Natural selection alters the frequency of a trait (disease condition) contingent on the relative fitness of a phenotype in a given environmental context. Phenotypes with a high fitness are positively selected, and phenotypes with a low fitness are negatively selected. Traditionally, fitness has been estimated by the number of descendants produced by those who possess a given genotype or phenotype. For example, individuals who die without descendants have a fitness of zero, whereas individuals with higher numbers of offspring have higher fitness values. Diseases maintained in a population by natural selection illustrate the relationship among genes, phenotypes, and the environment. Consanguinity is defined as the mating of related individuals. Although consanguinity is relatively rare in Western populations, it is common in many populations of the world. Consanguinity increases the chances that a mating couple will both carry the same disease allele.
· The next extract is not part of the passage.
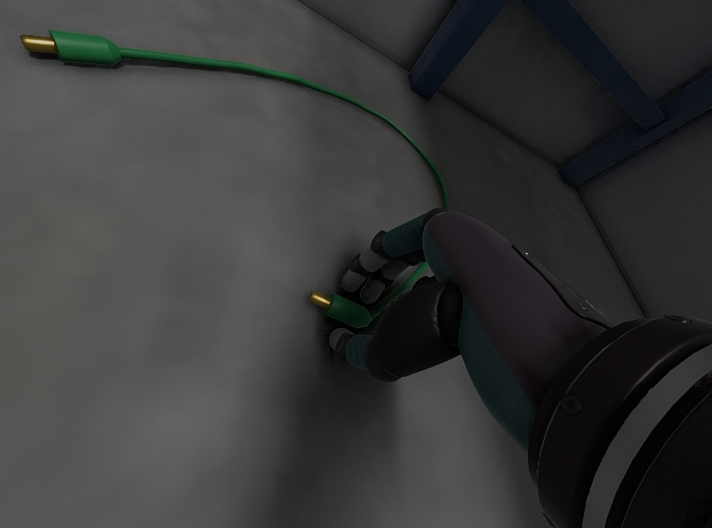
Thus, consanguineous matings are more likely to produce offspring affected with autosomal-recessive disorders.

Many studies have shown that mortality rates among the offspring of first-cousin marriages are substantially higher than in the general population. Furthermore, the prevalence of genetic disease is approximately twice as high among the offspring of first-cousin marriages. There are few data about the mating of first-degree relatives (ie, incestuous matings), although the prevalence of mental retardation, short stature, and major congenital anomalies is clearly higher.